All and all, Mike Grell’s Starslayer is a classic whose spirit continues to echo to this day (for example, in Robert Venditti’s and Cary Nord’s run in X-O Manowar).
XTNCT
Originally published in the pages of Judge Dredd Megazine in 2003, the awesome short-lived series Xtnct takes place in a war-torn Earth and it follows a rogue commando of genetically modified dinosaurs (and a sentient tree!) chasing down the last few hundred humans on the planet. Yes, it feels like a modern spin on Pat Mill’s misanthropic cult comic Flesh and it sure lives up to that series’ violent, anarchic spirit. Not only that, but D’Israeli makes a kooky concept even kookier through the kind of cartoony, rubbery art and impeccable sense of design he also used in other surrealist sci-fi gems, such as Lazarus Churchyard and Stickleback.

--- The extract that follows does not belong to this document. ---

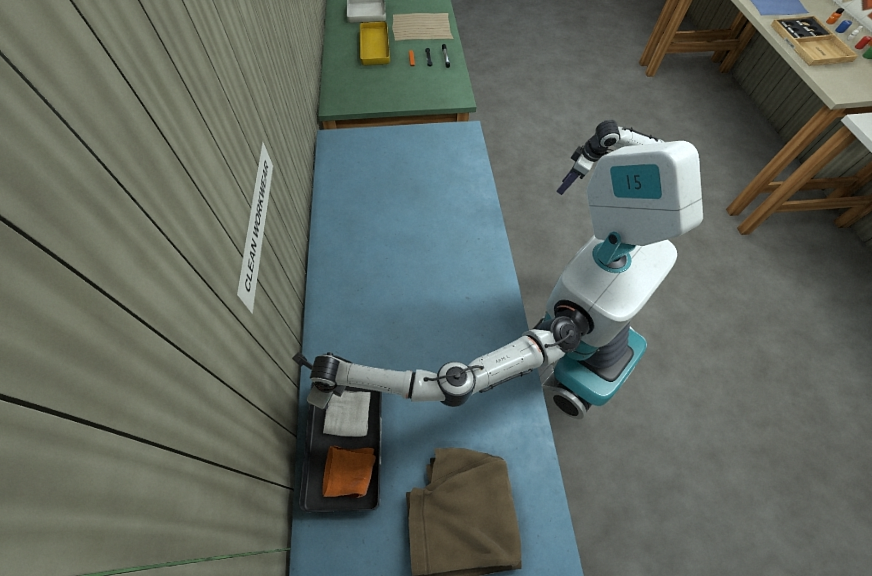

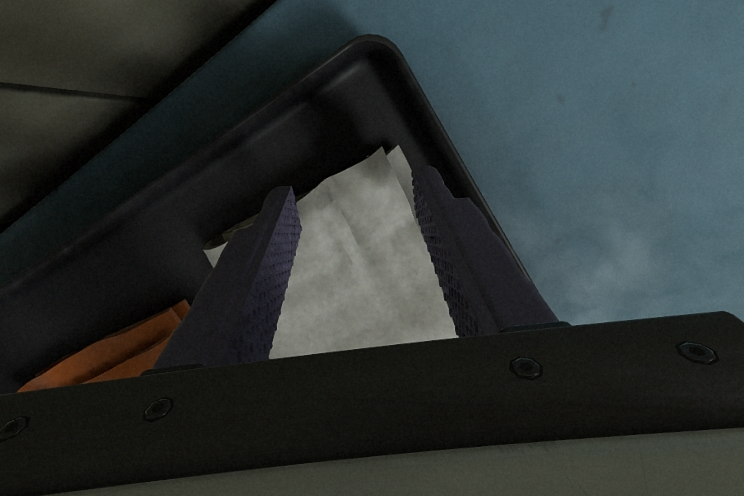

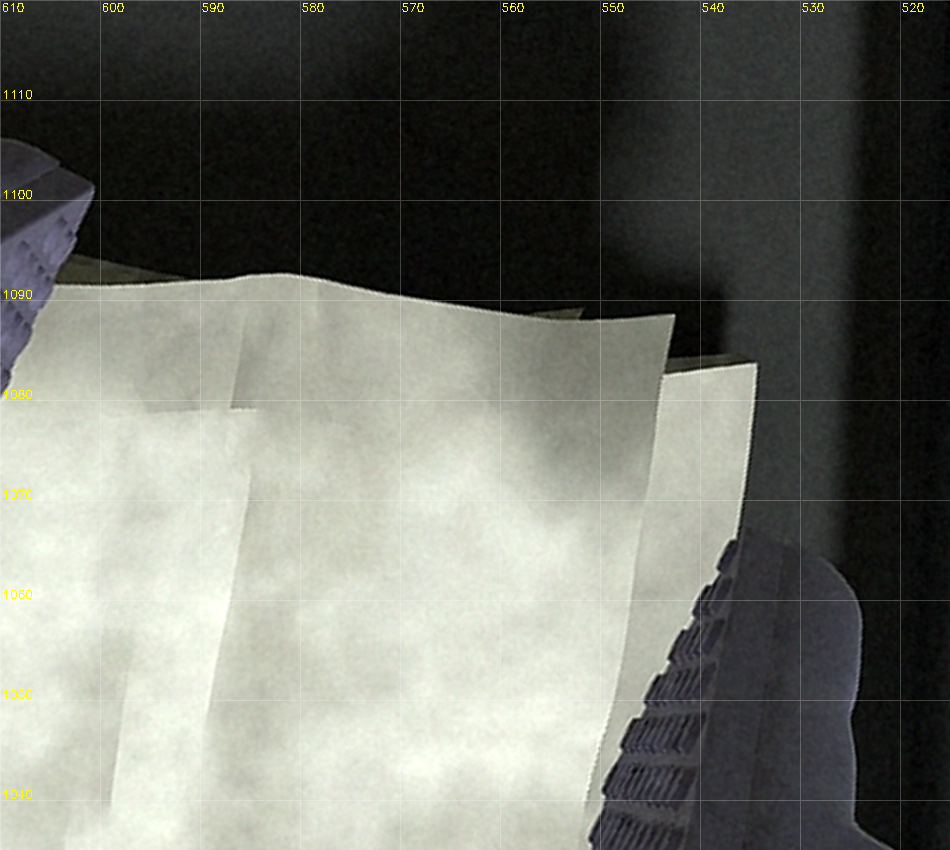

Because it’s written by Paul Cornell, the comic is both funny and somehow smarter than it had any right to be. At one point, the dinosaurs face hipster anti-globalizers obsessed with conspiracy theories about powerful international cabals that sound particularly ludicrous in a world without humans (‘But… there’s only one Jew left in the world.’).
The breakout star is, inarguably, Raptor, a psychotic velociraptor with super-speed who speaks without vowels:
In a clever bit of storytelling, one of the tales is mostly told from the Raptor’s perspective, with everyone’s dialogue hilariously reduced to the basic ways he perceives their reactions (‘Surprised disagreement’; ‘Annoyed mutter.’). And all this takes place before the team causes a chain of atomic strikes, ushering in nuclear winter and spending the rest of the series covered in snow!
The entire run of Xtnct has been collected in the hardcover CM ND HV G F Y THNK YR HRD NGH as well as in the paperback anthology 2000 AD presents Sci-Fi Thrillers.